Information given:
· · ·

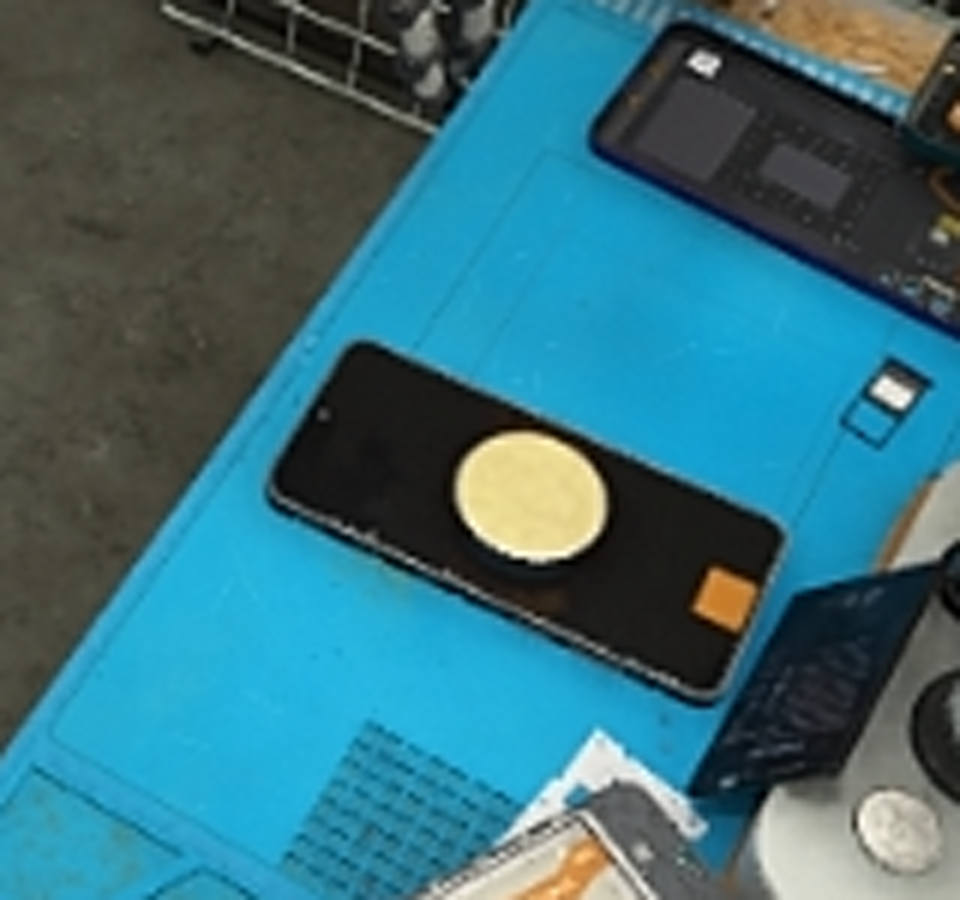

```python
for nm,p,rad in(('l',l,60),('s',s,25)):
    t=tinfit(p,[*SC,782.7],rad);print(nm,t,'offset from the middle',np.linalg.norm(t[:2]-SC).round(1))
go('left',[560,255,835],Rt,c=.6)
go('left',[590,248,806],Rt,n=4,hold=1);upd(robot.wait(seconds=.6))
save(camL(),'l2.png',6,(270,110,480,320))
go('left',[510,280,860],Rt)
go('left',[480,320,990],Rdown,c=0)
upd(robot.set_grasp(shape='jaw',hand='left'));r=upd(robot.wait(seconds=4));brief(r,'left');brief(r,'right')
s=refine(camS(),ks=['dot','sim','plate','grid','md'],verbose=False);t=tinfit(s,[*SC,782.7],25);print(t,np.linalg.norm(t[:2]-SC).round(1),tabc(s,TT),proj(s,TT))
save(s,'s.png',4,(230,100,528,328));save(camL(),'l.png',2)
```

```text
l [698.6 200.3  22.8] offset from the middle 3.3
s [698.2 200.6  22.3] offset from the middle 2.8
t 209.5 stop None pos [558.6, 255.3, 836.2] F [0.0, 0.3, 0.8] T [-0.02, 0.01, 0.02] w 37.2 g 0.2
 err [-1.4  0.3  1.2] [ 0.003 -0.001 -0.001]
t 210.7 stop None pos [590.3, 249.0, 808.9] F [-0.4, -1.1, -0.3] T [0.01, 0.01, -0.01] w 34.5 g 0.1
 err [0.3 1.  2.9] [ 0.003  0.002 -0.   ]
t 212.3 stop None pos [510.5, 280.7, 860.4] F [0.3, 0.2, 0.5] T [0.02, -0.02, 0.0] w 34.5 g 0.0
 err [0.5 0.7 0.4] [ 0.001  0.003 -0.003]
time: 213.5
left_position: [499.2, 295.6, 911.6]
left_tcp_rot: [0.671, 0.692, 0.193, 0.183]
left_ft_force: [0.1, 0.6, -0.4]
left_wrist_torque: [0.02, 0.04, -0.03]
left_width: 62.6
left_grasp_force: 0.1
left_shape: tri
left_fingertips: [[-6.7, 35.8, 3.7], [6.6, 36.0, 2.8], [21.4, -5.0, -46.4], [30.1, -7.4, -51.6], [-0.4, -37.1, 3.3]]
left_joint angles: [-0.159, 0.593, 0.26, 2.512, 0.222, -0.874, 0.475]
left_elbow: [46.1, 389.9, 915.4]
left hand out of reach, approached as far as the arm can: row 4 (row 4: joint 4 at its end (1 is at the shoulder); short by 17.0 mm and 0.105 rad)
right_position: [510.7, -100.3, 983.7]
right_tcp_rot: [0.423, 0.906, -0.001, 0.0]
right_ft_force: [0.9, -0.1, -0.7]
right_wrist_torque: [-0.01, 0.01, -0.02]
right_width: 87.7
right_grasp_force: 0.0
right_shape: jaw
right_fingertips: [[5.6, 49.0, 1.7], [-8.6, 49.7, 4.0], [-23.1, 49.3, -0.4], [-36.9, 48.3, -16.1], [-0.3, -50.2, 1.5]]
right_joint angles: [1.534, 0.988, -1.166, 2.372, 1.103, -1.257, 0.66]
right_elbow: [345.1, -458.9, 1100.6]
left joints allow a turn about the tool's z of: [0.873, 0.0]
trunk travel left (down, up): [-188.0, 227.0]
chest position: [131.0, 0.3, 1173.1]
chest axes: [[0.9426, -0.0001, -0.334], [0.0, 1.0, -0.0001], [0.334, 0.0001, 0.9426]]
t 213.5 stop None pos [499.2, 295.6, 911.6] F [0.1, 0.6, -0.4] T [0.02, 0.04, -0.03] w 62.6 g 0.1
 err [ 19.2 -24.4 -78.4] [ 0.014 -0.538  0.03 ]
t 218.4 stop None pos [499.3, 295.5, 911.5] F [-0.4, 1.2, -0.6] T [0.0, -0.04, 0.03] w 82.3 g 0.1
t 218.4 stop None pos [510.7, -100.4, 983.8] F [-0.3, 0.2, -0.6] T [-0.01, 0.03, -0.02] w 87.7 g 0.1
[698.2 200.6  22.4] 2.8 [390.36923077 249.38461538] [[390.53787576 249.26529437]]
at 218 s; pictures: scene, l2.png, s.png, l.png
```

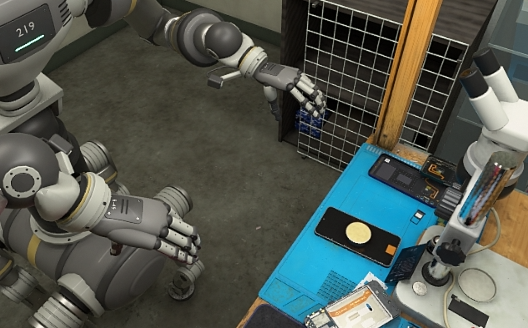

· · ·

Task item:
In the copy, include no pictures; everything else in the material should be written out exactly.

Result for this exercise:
```python
for nm,p,rad in(('l',l,60),('s',s,25)):
    t=tinfit(p,[*SC,782.7],rad);print(nm,t,'offset from the middle',np.linalg.norm(t[:2]-SC).round(1))
go('left',[560,255,835],Rt,c=.6)
go('left',[590,248,806],Rt,n=4,hold=1);upd(robot.wait(seconds=.6))
save(camL(),'l2.png',6,(270,110,480,320))
go('left',[510,280,860],Rt)
go('left',[480,320,990],Rdown,c=0)
upd(robot.set_grasp(shape='jaw',hand='left'));r=upd(robot.wait(seconds=4));brief(r,'left');brief(r,'right')
s=refine(camS(),ks=['dot','sim','plate','grid','md'],verbose=False);t=tinfit(s,[*SC,782.7],25);print(t,np.linalg.norm(t[:2]-SC).round(1),tabc(s,TT),proj(s,TT))
save(s,'s.png',4,(230,100,528,328));save(camL(),'l.png',2)
```

```text
l [698.6 200.3  22.8] offset from the middle 3.3
s [698.2 200.6  22.3] offset from the middle 2.8
t 209.5 stop None pos [558.6, 255.3, 836.2] F [0.0, 0.3, 0.8] T [-0.02, 0.01, 0.02] w 37.2 g 0.2
 err [-1.4  0.3  1.2] [ 0.003 -0.001 -0.001]
t 210.7 stop None pos [590.3, 249.0, 808.9] F [-0.4, -1.1, -0.3] T [0.01, 0.01, -0.01] w 34.5 g 0.1
 err [0.3 1.  2.9] [ 0.003  0.002 -0.   ]
t 212.3 stop None pos [510.5, 280.7, 860.4] F [0.3, 0.2, 0.5] T [0.02, -0.02, 0.0] w 34.5 g 0.0
 err [0.5 0.7 0.4] [ 0.001  0.003 -0.003]
time: 213.5
left_position: [499.2, 295.6, 911.6]
left_tcp_rot: [0.671, 0.692, 0.193, 0.183]
left_ft_force: [0.1, 0.6, -0.4]
left_wrist_torque: [0.02, 0.04, -0.03]
left_width: 62.6
left_grasp_force: 0.1
left_shape: tri
left_fingertips: [[-6.7, 35.8, 3.7], [6.6, 36.0, 2.8], [21.4, -5.0, -46.4], [30.1, -7.4, -51.6], [-0.4, -37.1, 3.3]]
left_joint angles: [-0.159, 0.593, 0.26, 2.512, 0.222, -0.874, 0.475]
left_elbow: [46.1, 389.9, 915.4]
left hand out of reach, approached as far as the arm can: row 4 (row 4: joint 4 at its end (1 is at the shoulder); short by 17.0 mm and 0.105 rad)
right_position: [510.7, -100.3, 983.7]
right_tcp_rot: [0.423, 0.906, -0.001, 0.0]
right_ft_force: [0.9, -0.1, -0.7]
right_wrist_torque: [-0.01, 0.01, -0.02]
right_width: 87.7
right_grasp_force: 0.0
right_shape: jaw
right_fingertips: [[5.6, 49.0, 1.7], [-8.6, 49.7, 4.0], [-23.1, 49.3, -0.4], [-36.9, 48.3, -16.1], [-0.3, -50.2, 1.5]]
right_joint angles: [1.534, 0.988, -1.166, 2.372, 1.103, -1.257, 0.66]
right_elbow: [345.1, -458.9, 1100.6]
left joints allow a turn about the tool's z of: [0.873, 0.0]
trunk travel left (down, up): [-188.0, 227.0]
chest position: [131.0, 0.3, 1173.1]
chest axes: [[0.9426, -0.0001, -0.334], [0.0, 1.0, -0.0001], [0.334, 0.0001, 0.9426]]
t 213.5 stop None pos [499.2, 295.6, 911.6] F [0.1, 0.6, -0.4] T [0.02, 0.04, -0.03] w 62.6 g 0.1
 err [ 19.2 -24.4 -78.4] [ 0.014 -0.538  0.03 ]
t 218.4 stop None pos [499.3, 295.5, 911.5] F [-0.4, 1.2, -0.6] T [0.0, -0.04, 0.03] w 82.3 g 0.1
t 218.4 stop None pos [510.7, -100.4, 983.8] F [-0.3, 0.2, -0.6] T [-0.01, 0.03, -0.02] w 87.7 g 0.1
[698.2 200.6  22.4] 2.8 [390.36923077 249.38461538] [[390.53787576 249.26529437]]
at 218 s; pictures: scene, l2.png, s.png, l.png
```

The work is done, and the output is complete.